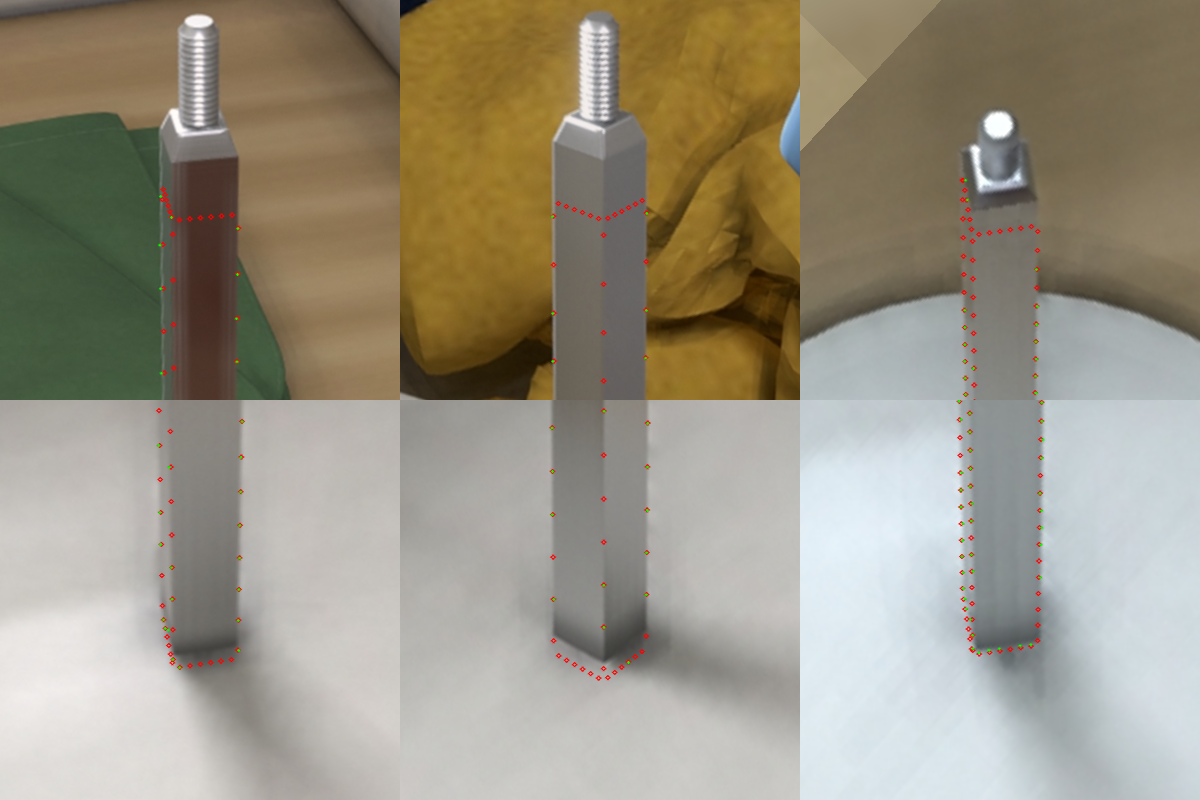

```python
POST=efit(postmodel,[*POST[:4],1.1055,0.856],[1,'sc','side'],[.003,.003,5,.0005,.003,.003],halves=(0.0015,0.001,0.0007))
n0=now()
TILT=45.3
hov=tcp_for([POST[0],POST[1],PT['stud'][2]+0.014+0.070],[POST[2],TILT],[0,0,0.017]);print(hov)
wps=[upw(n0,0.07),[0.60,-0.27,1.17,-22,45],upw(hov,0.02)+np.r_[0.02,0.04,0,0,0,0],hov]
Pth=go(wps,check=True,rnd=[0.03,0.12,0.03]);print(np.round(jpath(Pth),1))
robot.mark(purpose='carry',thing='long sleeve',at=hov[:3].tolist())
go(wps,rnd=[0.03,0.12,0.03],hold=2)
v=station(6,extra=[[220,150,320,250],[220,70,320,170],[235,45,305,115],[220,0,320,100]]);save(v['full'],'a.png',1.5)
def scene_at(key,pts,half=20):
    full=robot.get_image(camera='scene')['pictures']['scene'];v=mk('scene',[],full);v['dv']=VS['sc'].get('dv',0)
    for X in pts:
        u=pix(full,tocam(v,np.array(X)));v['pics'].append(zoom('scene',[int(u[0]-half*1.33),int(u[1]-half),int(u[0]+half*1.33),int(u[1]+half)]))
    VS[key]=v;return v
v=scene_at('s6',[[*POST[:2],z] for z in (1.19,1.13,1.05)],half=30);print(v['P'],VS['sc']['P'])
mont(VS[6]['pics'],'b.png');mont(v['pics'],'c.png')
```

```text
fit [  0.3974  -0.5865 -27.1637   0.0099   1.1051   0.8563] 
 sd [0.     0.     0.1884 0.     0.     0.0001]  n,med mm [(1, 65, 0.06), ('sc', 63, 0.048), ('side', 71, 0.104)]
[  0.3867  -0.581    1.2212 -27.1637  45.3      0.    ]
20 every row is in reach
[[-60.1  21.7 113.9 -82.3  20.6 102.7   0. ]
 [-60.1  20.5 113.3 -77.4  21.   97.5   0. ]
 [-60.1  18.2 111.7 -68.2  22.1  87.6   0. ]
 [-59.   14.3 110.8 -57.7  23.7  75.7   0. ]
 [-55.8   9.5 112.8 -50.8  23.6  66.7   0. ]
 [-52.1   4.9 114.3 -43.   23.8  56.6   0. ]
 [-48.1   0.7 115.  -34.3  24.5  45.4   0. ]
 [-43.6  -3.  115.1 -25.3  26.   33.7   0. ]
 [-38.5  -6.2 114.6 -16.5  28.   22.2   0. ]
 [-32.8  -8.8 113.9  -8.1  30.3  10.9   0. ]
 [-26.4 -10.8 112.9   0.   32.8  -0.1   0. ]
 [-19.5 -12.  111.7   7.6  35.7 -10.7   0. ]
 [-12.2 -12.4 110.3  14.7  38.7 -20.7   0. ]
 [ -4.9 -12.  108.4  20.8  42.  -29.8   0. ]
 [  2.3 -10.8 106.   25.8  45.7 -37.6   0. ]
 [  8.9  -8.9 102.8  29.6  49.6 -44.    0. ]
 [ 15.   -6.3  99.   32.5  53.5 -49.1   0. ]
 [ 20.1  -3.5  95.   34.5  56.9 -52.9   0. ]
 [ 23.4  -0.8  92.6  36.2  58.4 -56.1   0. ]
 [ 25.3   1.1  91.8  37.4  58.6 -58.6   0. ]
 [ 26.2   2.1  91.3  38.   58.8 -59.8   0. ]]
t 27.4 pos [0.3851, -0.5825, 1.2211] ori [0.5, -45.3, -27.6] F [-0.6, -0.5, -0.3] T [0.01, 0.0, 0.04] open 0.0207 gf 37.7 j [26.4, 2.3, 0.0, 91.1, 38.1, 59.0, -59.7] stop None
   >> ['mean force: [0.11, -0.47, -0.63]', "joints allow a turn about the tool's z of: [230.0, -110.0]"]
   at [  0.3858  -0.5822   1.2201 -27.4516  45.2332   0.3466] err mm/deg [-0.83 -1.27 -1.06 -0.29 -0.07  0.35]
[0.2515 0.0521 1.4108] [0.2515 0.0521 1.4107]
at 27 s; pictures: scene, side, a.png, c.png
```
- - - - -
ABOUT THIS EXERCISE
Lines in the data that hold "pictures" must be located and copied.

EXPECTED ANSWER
    full=robot.get_image(camera='scene')['pictures']['scene'];v=mk('scene',[],full);v['dv']=VS['sc'].get('dv',0)
at 27 s; pictures: scene, side, a.png, c.png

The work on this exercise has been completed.